Bu ifadeler "Yeni Güvenlik Konsepti" nde de varsa, işler iyice karışmıştır demektir; vay halimize! Hemen soralım:

1) Bu güne kadar söylenenlere ve mücadelelere yanlış olmuş mu diyeceğiz? 

2) Bu hain örgütleri haçlılar kurup yönetmiyor mu?

3) Emperyalistler gibi, bu işbirlikçi örgütlerin de amacı Türkiye'yi parçalamak değil mi?

4) "Türkiye'yi iç meselelerine odaklamak için"  bundan daha korkunç bir yol olabilir mi?

5) Bu örgütlerin amaçlar için mücadele etmeleri, haçlı planlarının uygulanmasına mani mi?

6) Bu örgütler "ifade ettikleri iddiaları için mücadele etselerdi" makbul mü sayılacaklardı?

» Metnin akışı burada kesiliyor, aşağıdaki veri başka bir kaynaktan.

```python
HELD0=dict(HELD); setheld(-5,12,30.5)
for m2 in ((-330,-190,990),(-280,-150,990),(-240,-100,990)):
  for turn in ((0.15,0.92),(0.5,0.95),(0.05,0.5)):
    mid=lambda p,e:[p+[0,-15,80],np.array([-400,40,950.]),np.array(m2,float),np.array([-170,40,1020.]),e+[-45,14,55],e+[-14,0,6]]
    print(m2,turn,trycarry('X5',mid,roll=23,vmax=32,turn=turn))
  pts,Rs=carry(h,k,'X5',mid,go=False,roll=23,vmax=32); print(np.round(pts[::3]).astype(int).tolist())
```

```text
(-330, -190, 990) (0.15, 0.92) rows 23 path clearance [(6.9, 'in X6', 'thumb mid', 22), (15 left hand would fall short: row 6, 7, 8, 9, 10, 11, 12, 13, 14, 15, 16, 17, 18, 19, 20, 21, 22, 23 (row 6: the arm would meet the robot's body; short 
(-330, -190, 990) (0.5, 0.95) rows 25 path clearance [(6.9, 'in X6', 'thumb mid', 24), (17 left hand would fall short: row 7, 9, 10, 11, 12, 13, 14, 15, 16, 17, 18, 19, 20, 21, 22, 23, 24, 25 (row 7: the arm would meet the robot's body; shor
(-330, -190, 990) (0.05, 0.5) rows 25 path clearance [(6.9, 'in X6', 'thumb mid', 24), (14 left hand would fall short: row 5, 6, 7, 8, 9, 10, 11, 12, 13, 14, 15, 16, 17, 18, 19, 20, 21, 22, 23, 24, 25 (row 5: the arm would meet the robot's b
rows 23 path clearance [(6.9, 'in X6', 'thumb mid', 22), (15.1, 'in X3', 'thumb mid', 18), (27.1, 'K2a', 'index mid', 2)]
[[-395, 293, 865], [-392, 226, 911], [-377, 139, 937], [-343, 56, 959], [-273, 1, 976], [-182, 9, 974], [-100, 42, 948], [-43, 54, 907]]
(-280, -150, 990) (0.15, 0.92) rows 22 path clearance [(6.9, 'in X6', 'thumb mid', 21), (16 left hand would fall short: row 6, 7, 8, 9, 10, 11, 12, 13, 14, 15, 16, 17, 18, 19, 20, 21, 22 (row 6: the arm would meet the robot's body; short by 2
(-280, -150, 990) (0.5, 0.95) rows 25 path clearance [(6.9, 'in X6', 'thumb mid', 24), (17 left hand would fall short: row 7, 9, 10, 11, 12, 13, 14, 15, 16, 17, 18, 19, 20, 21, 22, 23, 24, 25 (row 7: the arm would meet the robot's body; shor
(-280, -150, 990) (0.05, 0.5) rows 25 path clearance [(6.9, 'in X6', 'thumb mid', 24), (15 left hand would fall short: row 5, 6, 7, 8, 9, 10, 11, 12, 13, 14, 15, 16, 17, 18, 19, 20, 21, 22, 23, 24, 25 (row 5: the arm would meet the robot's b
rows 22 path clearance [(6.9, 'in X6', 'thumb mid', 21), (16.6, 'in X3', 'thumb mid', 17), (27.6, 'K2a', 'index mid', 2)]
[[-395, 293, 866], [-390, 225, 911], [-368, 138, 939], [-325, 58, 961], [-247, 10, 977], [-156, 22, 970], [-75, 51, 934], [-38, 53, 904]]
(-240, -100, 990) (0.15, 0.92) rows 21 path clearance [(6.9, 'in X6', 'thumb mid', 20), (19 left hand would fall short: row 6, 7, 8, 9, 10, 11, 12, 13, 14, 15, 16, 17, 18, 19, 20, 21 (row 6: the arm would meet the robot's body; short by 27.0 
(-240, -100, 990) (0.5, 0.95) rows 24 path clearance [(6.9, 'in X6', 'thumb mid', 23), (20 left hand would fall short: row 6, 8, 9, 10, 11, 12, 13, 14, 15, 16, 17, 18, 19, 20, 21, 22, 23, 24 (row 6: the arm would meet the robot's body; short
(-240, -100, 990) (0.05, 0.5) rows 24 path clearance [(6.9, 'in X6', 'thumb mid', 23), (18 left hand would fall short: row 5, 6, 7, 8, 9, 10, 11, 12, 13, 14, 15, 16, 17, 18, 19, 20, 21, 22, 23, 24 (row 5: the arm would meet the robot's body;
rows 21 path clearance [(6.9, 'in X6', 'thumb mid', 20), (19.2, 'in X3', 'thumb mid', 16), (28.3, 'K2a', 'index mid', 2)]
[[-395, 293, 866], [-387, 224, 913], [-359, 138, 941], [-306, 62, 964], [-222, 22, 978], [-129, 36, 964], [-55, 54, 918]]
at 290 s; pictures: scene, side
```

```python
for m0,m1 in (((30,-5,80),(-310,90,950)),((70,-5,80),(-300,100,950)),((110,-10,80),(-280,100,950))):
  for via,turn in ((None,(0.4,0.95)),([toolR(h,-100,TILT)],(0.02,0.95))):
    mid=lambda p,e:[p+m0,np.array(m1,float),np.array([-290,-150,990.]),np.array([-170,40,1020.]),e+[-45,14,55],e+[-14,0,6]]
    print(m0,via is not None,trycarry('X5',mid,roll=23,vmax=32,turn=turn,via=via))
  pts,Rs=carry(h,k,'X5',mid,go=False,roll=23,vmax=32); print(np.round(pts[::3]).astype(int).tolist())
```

Bu sorular da haklılık payı yoksa, acaba Cumhurbaşkanı nerelere, niçin, nasıl bir mesaj vermek istiyor diye sormak zorundayız.

Büyümenin yolu

AKP'nin ileri gelenleri, "Millî ve Üniter devlet yapısı büyümemizi önlüyor, çağımız federasyonlar çağı" görüşündedirler. Halbuki bu doğru değildir; çağımız millî/ulusal ve üniter devletler çağıdır. Zira federasyondan millî ve üniter devlete dönüşen örnekler çoktur ama, tersi yoktur. Bu böyle de, "Lozan'da 780 bin kilometreye kaldık" diyen Cumhurbaşkanı "Yeni Güvenlik Konsepti Konferansında" şöyle konuşuyor: "Türkiye, inşâallah kendisinden büyük Türkiye'yi inşâ edecektir… Suriye ve Irak meselesi bizim için öncelikle bir bekâ meselesidir. Suriye ve Irak kaynaklı tehditleri çözmeden 2023 hedeflerimize ulaşma imkânımız bulunmuyor."  Büyümekten murat, fütuhata çıkmak olmasa gerektir. O halde ne olabilir? Sadi Koçaş'ın hatıralarında bahsettiği ABD'nin "Türkiye ile Musul'u federasyon halinde birleştirelim" teklifi önemlidir. Şimdi de, ABD'nin himayesindeki Barzani'nin, bağımsızlığın eşiğine gelen, "Kerkük ve Musul ile diğer Türkmen şehirlerinin" de içinde yer alacağı" Irak Kuzey Yerel Yönetimi ile federasyon çatısı altında birleşilemez mi? Bu birliğe, PKK saf dışı edilerek "İmralı Yol haritasındaki" gibi kurulacak "Özerk Yönetim" de dahil edilebilir. Lozan'da alamadığımız Musul halledilmiş, Türkiye büyümüş olmaz mı?

Bu durumda, büyüyen Türkiye mi, yoksa, muhtemelen "Anadolu" veya "Mezopotamya" adı verilen "Federasyon" mu olacak? Sonuçta Türkiye bölünmüş, Türk Milletinin egemenliği ve onun kurumu olan Türkiye Cumhuriyeti Devleti ortadan kalkmış olmayacak mı?